In the lines which described the Council of the Gods, broken references to "the people" and "a flood" are preserved, after which the text continues:

     At that time Nintu (. . .) like a (. . .),
     The holy Innanna lament(ed) on account of her people.
     Enki in his own heart (held) counsel;
     Anu, Enlil, Enki and Ninkharsagga (. . .).
     The gods of heaven and earth in(voked) the name of Anu and Enlil.

It is unfortunate that the ends of all the lines in this column are wanting, but enough remains to show a close correspondence of the first two lines quoted with a passage in the Gilgamesh Epic where Ishtar is described as lamenting the destruction of mankind.(1) This will be seen more clearly by printing the two couplets in parallel columns:

     SUMERIAN VERSION                  SEMITIC VERSION

     At that time Nintu (. . .)       Ishtar cried aloud like a woman
     like a (. . .),                     in travail,
     The holy Innanna lament(ed)      Bêlit-ili lamented with a loud
     on account of her people.           voice.

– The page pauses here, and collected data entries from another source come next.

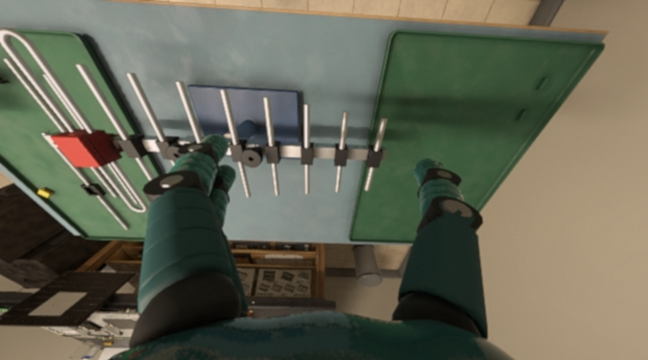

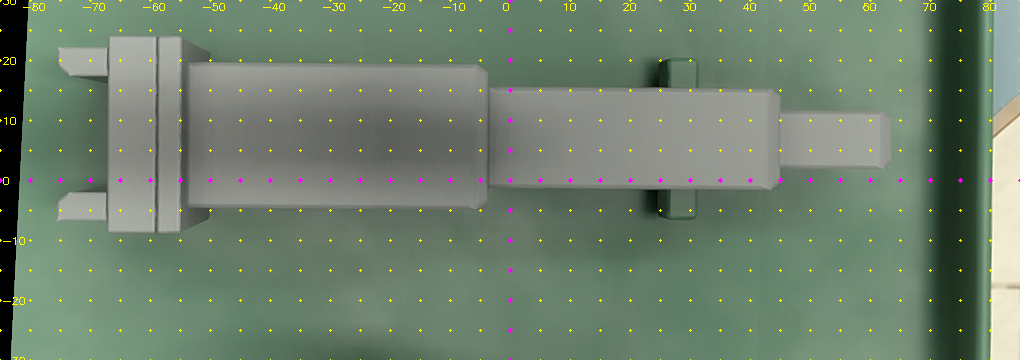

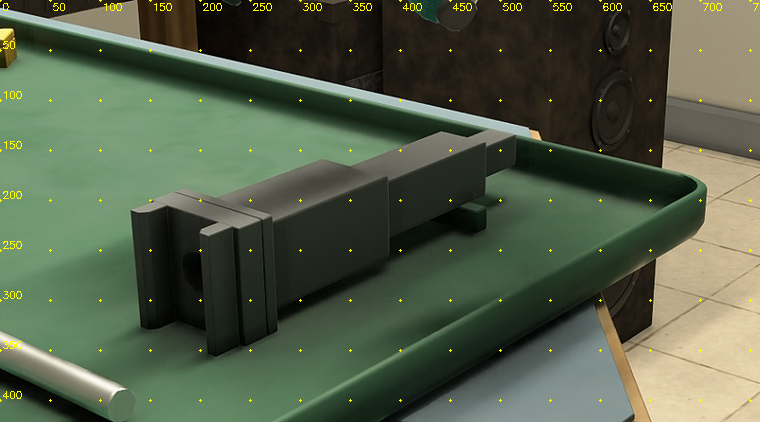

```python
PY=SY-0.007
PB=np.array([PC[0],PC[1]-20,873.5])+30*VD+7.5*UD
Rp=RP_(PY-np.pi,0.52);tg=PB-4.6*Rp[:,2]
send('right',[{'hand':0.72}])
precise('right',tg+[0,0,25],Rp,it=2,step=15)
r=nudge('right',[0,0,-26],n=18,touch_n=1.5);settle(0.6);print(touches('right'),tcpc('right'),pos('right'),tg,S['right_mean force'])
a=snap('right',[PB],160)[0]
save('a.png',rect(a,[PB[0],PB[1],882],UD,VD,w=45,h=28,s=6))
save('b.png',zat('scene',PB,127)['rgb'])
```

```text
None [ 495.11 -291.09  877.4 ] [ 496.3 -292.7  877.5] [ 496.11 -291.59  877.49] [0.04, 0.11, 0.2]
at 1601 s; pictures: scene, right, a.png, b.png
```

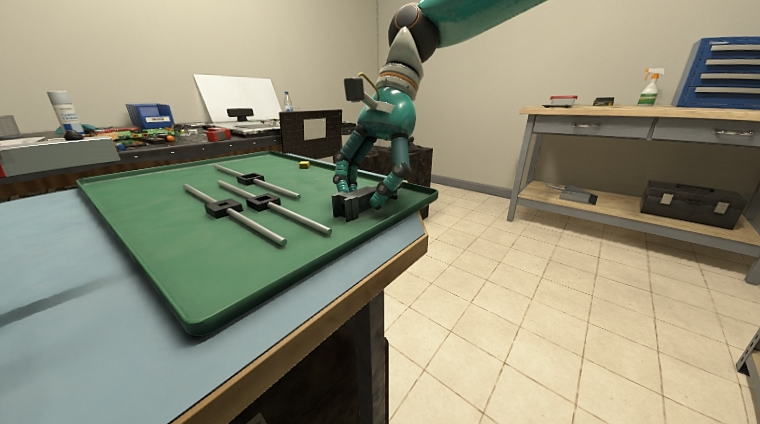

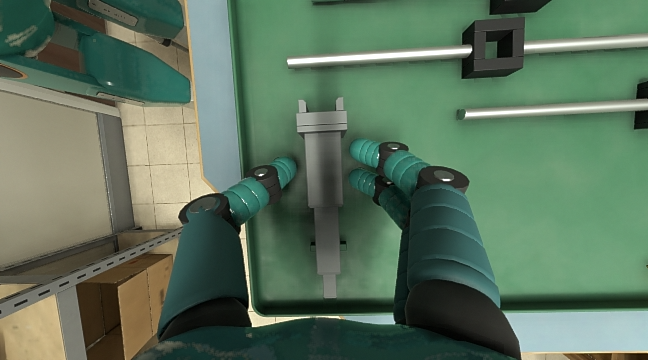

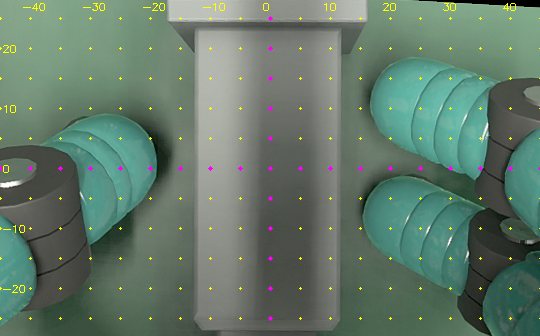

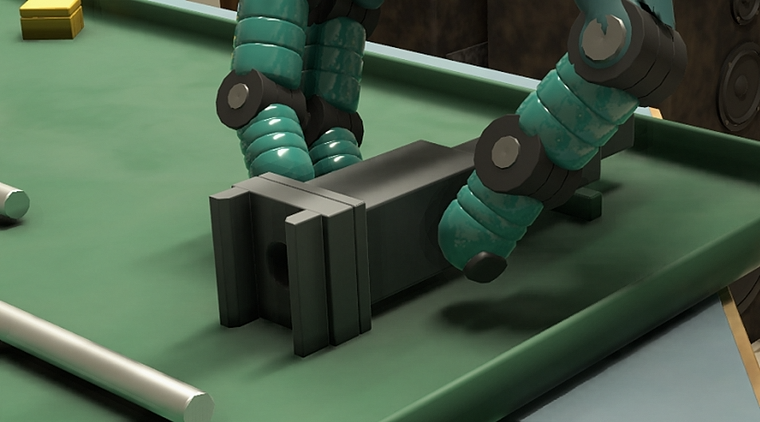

     (1) Gilg. Epic, XI, l. 117 f.

The expression Bêlit-ili, "the Lady of the Gods", is attested as a title borne both by the Semitic goddess Ishtar and by the Sumerian goddess Nintu or Ninkharsagga. In the passage in the Babylonian Version, "the Lady of the Gods" has always been treated as a synonym of Ishtar, the second half of the couplet being regarded as a restatement of the first, according to a recognized law of Babylonian poetry. We may probably assume that this interpretation is correct, and we may conclude by analogy that "the holy Innanna" in the second half of the Sumerian couplet is there merely employed as a synonym of Nintu.(1) When the Sumerian myth was recast in accordance with Semitic ideas, the rôle of creatress of mankind, which had been played by the old Sumerian goddess Ninkharsagga or Nintu, was naturally transferred to the Semitic Ishtar. And as Innanna was one of Ishtar's designations, it was possible to make the change by a simple transcription of the lines, the name Nintu being replaced by the synonymous title Bêlit-ili, which was also shared by Ishtar. Difficulties are at once introduced if we assume with Dr. Poebel that in each version two separate goddesses are represented as lamenting, Nintu or Bêlit-ili and Innanna or Ishtar. For Innanna as a separate goddess had no share in the Sumerian Creation, and the reference to "her people" is there only applicable to Nintu. Dr. Poebel has to assume that the Sumerian names should be reversed in order to restore them to their original order, which he suggests the Babylonian Version has preserved. But no such textual emendation is necessary. In the Semitic Version Ishtar definitely displaces Nintu as the mother of men, as is proved by a later passage in her speech where she refers to her own bearing of mankind.(2) The necessity for the substitution of her name in the later version is thus obvious, and we have already noted how simply this was effected.